Primeiro a votar na sessão do STF que analisa se a vacinação contra a Covid-19 é obrigatória, o ministro Ricardo Lewandowski defendeu que a aplicação sempre deve ter o consentimento das pessoas, mas que os governos podem aplicar restrições a quem não for imunizado. O magistrado é o relator da ação apresentada pelo PDT sobre o tema.

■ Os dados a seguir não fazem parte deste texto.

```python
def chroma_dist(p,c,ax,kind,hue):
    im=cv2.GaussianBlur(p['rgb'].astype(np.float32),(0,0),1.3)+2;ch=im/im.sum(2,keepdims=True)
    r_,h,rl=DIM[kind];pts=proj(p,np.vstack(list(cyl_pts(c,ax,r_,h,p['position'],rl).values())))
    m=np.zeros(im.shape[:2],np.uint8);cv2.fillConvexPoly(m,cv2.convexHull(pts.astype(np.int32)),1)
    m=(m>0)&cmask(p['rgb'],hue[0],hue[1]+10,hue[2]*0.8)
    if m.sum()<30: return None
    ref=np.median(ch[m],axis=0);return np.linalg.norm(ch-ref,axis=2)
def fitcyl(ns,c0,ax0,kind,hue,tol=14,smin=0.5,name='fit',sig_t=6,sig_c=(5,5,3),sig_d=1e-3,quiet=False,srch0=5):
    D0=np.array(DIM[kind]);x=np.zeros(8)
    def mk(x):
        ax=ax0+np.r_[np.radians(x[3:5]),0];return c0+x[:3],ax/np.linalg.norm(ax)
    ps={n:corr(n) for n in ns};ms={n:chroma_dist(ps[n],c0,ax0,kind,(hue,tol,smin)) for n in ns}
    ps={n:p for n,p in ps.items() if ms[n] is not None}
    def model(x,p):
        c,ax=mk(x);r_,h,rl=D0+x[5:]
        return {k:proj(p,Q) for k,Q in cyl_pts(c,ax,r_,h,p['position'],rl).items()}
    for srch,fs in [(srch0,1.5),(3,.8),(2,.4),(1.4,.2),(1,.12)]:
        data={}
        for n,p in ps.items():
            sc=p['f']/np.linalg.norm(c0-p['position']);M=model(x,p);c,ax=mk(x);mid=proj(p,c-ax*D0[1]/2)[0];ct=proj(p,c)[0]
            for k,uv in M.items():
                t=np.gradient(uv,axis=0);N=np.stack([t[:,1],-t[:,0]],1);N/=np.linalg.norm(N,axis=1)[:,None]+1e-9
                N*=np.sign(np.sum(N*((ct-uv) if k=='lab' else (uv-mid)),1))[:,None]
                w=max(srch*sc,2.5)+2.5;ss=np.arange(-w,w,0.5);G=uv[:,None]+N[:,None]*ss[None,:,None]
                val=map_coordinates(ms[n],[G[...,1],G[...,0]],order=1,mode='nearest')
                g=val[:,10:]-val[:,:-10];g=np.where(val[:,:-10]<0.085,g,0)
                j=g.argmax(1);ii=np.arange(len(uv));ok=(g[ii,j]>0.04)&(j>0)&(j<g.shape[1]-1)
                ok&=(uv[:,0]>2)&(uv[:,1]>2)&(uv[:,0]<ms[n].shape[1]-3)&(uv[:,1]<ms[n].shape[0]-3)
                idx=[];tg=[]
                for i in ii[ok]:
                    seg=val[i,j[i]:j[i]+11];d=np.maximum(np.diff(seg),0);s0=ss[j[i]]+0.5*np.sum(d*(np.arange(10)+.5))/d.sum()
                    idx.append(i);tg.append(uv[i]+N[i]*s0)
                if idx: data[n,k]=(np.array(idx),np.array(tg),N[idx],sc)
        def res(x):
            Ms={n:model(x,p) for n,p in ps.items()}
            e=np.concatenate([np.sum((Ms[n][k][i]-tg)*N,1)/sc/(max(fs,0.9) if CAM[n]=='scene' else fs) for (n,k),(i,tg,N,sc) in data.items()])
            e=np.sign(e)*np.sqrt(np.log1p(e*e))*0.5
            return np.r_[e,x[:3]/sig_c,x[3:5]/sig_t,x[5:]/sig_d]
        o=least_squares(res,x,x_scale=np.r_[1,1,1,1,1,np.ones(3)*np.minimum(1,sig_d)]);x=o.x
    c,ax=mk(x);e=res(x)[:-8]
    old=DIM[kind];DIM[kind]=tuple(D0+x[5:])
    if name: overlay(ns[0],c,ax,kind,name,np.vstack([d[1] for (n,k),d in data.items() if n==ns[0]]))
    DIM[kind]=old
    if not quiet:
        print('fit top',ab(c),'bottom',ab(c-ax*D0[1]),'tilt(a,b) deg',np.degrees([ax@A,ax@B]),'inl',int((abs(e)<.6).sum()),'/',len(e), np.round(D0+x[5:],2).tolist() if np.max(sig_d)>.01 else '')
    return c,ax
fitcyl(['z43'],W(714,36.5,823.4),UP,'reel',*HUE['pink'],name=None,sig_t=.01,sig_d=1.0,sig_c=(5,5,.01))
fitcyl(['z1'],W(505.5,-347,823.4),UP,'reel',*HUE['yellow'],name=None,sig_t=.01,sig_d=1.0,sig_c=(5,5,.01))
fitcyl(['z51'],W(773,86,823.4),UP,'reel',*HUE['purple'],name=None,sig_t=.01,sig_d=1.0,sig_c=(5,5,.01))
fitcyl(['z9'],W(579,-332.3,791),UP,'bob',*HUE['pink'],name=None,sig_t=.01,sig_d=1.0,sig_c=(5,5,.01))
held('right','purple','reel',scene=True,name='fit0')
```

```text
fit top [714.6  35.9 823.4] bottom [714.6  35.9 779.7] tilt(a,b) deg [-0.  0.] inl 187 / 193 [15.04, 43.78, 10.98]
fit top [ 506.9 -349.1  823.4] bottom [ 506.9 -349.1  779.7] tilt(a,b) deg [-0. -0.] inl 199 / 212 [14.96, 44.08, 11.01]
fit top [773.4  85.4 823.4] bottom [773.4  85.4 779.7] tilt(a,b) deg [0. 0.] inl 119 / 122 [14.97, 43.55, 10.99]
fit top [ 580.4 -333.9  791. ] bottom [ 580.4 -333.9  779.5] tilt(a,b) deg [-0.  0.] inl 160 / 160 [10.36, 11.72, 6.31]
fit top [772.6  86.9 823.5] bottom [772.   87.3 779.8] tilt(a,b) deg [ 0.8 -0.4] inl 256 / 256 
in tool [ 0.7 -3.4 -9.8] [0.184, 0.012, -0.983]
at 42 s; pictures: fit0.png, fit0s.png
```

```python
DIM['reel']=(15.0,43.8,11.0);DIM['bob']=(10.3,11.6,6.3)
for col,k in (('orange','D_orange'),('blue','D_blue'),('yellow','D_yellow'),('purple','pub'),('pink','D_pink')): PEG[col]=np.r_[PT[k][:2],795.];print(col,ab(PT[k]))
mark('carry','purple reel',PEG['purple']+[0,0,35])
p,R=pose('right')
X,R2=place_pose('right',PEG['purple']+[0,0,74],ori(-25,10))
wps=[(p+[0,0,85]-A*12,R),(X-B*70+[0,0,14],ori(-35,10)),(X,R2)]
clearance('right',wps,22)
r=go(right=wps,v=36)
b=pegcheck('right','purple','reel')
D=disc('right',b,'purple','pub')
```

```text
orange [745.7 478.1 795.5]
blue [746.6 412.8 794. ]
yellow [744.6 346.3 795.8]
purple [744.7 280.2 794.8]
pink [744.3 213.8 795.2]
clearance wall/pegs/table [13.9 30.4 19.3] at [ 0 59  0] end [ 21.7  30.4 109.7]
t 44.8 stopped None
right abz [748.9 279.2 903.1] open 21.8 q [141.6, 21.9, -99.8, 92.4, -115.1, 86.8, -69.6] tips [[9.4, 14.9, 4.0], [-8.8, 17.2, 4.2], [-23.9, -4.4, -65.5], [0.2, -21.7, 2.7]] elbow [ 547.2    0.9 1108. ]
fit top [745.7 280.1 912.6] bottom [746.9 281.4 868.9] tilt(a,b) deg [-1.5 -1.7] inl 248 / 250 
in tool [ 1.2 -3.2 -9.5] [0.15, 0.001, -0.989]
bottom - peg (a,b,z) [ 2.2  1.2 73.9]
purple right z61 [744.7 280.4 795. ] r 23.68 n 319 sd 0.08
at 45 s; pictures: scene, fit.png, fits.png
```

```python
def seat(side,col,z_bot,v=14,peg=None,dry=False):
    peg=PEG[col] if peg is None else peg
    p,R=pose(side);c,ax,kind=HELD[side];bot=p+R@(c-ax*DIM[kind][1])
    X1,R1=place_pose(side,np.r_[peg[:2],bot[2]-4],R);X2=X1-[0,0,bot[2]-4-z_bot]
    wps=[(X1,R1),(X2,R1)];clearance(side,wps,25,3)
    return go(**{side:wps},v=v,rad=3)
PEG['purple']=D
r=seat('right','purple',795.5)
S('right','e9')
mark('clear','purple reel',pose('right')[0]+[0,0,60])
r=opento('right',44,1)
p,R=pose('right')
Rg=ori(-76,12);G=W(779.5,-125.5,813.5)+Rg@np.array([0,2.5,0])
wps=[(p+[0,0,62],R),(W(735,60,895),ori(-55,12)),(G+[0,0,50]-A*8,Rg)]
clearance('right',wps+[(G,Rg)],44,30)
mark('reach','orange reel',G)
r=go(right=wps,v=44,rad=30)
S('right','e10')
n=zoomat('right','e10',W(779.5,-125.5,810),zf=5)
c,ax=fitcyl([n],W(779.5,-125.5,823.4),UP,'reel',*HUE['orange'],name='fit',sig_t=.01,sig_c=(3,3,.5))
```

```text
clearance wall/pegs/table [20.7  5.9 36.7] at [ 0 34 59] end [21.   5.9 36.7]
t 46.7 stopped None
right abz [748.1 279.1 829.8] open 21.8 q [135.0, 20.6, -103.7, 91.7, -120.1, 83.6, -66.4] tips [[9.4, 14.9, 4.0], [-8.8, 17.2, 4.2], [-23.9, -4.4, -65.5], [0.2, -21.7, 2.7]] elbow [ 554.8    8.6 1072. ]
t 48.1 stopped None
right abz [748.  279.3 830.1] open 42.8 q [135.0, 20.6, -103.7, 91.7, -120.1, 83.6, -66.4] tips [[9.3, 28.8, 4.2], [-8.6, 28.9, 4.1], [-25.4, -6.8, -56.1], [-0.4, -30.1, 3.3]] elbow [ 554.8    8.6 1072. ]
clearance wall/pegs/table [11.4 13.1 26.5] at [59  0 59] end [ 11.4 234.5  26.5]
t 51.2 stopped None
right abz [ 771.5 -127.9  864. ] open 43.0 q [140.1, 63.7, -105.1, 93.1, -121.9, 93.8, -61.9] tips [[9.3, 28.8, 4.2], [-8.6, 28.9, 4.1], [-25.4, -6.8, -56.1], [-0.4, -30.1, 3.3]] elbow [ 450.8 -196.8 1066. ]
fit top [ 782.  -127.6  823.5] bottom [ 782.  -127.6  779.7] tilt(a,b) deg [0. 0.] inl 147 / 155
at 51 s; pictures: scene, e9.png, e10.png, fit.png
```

Ainda de acordo com Lewandowski, a vacinação compulsória pode ocorrer desde que acompanhada "de ampla informação sobre a eficácia, segurança e contraindicações dos imunizantes" e respeito "a dignidade humana e os direitos fundamentais das pessoas". O julgamento será retomado nesta quinta-feira.

PFIZER NA ANVISA


A Pfizer enviou à Anvisa a documentação com os resultados do estudo de fase 3 da vacina contra a Covid-19 desenvolvida em parceria com a empresa alemã BioNTech. Entretanto, isso não significa que a farmacêutica deu entrada no pedido de uso emergencial ou de registro do imunizante, o que deve ser feito em breve, segundo comunicado da empresa. O "Pacote 2", como é chamada pelo órgão essa leva de evidências, faz parte do processo de submissão contínua, instituído pela agência para acelerar a revisão dos dados necessários para aprovação. Nessa modalidade, as empresas podem enviar os resultados referentes a cada fase de estudo conforme forem gerados.